Puis tout démarre très vite aux alentours de 22h, alors que nous sommes occupés à négocier avec les gardiens pour rester et ne pas avoir à sortir pour revenir des bruits de dispute se font entendre, tout le monde coure : un des vigiles du 36 aurait insulté un de nos amis Tunisiens dans des termes racistes ce qui a mis le feu aux poudres et a, encore, amené les vigiles à appeler la police. Deux patrouilles arrivent, discutent, pas vraiment calmes et nous demandent encore qui nous sommes nous, blanc-becs qui n’ont pas peur de dormir avec des arabes, avant de nous prendre de haut.
Après avoir démêlé la situation et l’avoir expliqué aux policiers ceux-ci partent en ne manquant pas de nous conseiller de les appeler si les gardiens se comportent mal. Quand je leur dit qu’ils viennent d’insulter un Tunisien l’un des policiers me répondra laconiquement « ah bah ça… »

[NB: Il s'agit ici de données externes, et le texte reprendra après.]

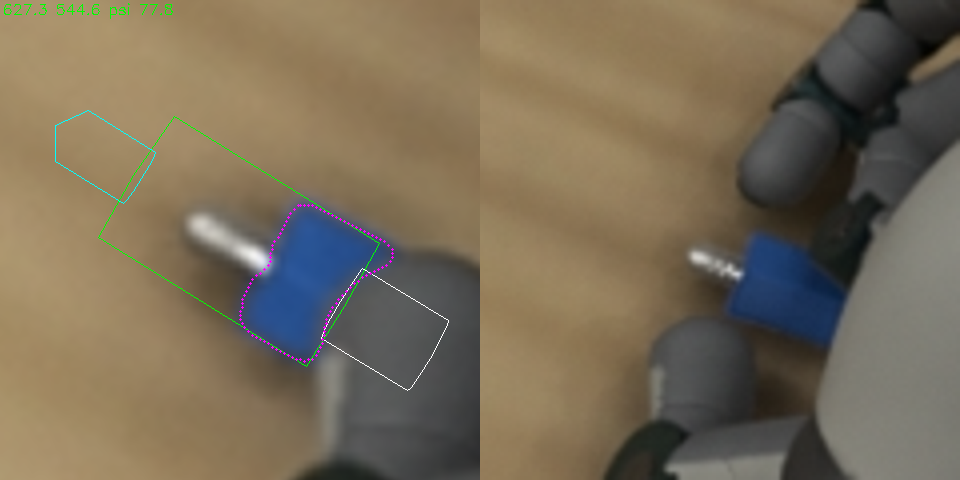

Le gardien a fini sa ronde, les Tunisiens sont à l’intérieur on retourne charger nos téléphones et constate que le café dans lequel nous avons nos habitudes est fermé, trop tard, trop dimanche. On pousse plus loin jusqu’à la station Pyrénées où on mangera un morceau et rechargera pendant un peu moins d’une heure.
Puis sur le retour une femme tambourine à la porte du mac donald’s fermé dont les employés ne comprennent pas la situation, on finit par comprendre qu’une personne vient de se défenestrer de chez lui dans la rue et sous les yeux de la dame en question qui n’a pas de téléphone pour prévenir les secours. Je cours, téléphone en même temps et essaye de prendre le pouls de l’homme qui gît inanimé par terre avant de me rendre compte que son crâne est explosé par terre et qu’il n’y a donc plus rien à faire.
Les pompiers arrivent, nous demandent de circuler et la police me rappellera plus tard pour prendre mon témoignage, bien maigre, sur place. Entre temps ils n’avaient pas évacué le corps et avec la pluie qui avait recommencé à tomber du sang commençait à envahir le trottoir.
De retour au parc dans un état second on s’installe et dort au milieu des autres Tunisiens et rejoints par un 3e français. La nuit se passera bien jusqu’au réveil du matin par la sécurité en vélo du parc qui restera à nos côtés pour s’assurer que tous les Tunisiens sont bien réveillés et les affaires pliées.